Hi Jean  -   Since it has been a few days since your last post, I hope you are feeling a little better.  I think this forum is a great place to vent and I would encourage you to do so as much as you want! 

I read your post and it brought back so many memories, very strongly, for me.  I want to encourage you that things will improve - maybe slowly and in fits and starts, but it will get better.  I am about your age (now 42, but 37 when I had surgery and GK) and am a working mother, whose income and benefits were/are very important to my family (definitely adds to the stress of the return to work).  I know how difficult it can be to return to work when people, even the most well-meaning, do not understand, and cannot possibly do so and there are a million other pressures around you.

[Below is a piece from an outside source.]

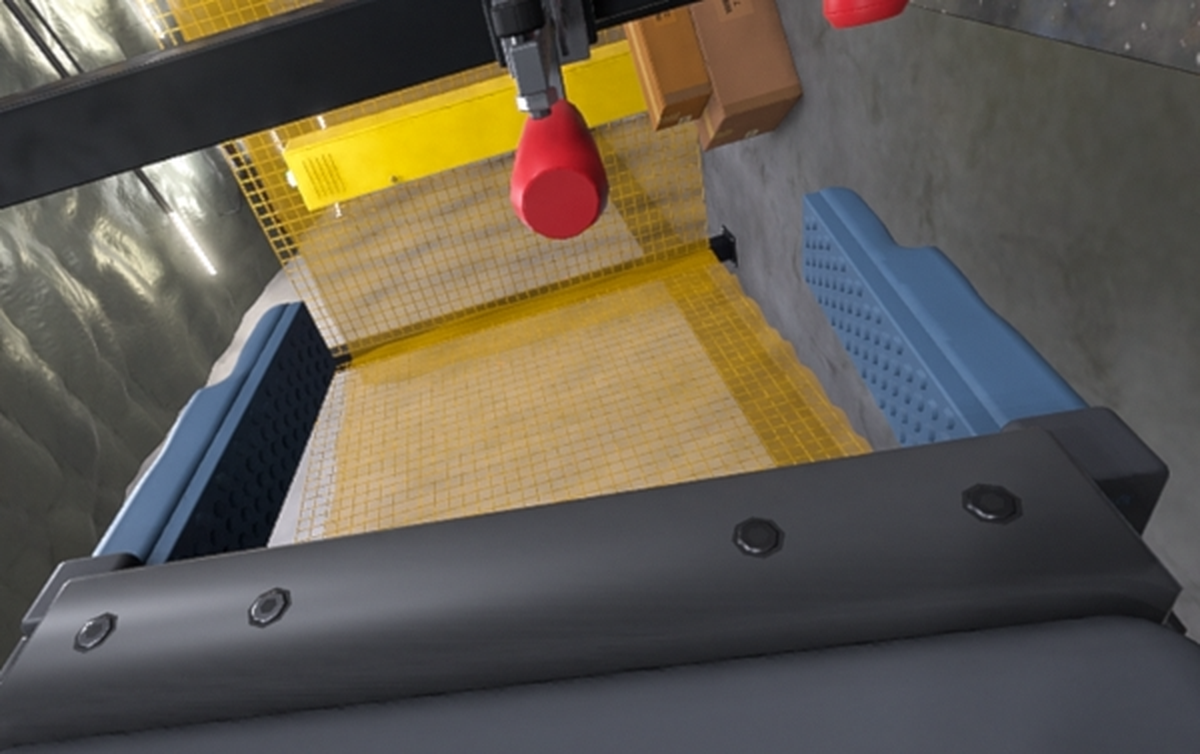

Also, steroids magnify everything in a way I would never have thought possible.  Are you done with your taper?  That's when I noticed things begin to turn around, although I know everyone is different (probably one of the biggest lessons this whole experience taught me).

I don't know if you were looking for suggestions, and if not, just ignore, but two thoughts I have in looking back:
1:  My OB/GYN had suggested to me at the time that I try some therapy.  I never did, and am sorry that I didn't.  I think it maybe could have helped, if only for someone to go and cry to.
2:  I found acupuncture to be a real help.  After I finished my final round of Decadron, I felt like I needed some help getting my body back into balance (and I am definitely not into that type of thing).  It was a struggle to find the time, and it cost some $$, but it was worth it to me.  Maybe mostly because it gave me a chunk of time in a dark room by myself.

Please feel free to vent, either via this board, or you can personal message me.  I hope you are finding some peace, although with three kids under 5, that might be a stretch :) :) :)

Hang in there, Jean, things will look up.